Despite the depth and breadth of his activities, he is basically and deeply a composer, and his music is his finest and most eloquent accomplishment. The sound and surface of his music is marked by a relative simplicity which is actually the underpinning of a rich and complex language based on principles he has developed and which owe much to the thinking of Bartók, Stravinsky, Schoenberg, and Berg. He has eschewed serialism, however, and his compositional approach is one which differs fundamentally from most post–Schoenbergian practice.

Moreover, Perle's music does not present itself in radical disjunction with tonal music and music of the past. In fact, his way of composing owes as much to tonality as it does to post–chromatic dodecaphonic thinking. Concepts of harmony, counterpoint, formal consequence, and coherence are as vivid and lively in Perle's music as they are in tonal music. His music is a special language, and while each piece sings uniquely and individually, his language is consistent, convincing, and all his own. The quality and character of his body of pieces is remarkable and unforgettable; there is nothing else remotely like it. It reveals no sense of arbitrary abstraction, formalism, or the whims of fashion. The notes are alive with a life, breath, and purpose which only a superbly gifted musician can create.

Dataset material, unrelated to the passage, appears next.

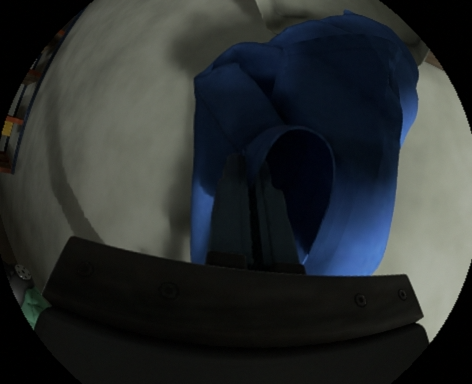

George Perle often talks enthusiastically about dance: Balanchine and Stravinsky hold a special place in his heart. It is therefore not surprising that one of the most palpable features of his music is its compelling and persuasive rhythmic profile. His music moves with the subtlety and sureness of good ballet—it has a real physical, rhythmic presence. Some might say it "swings," but I prefer to sky that George's music really dances!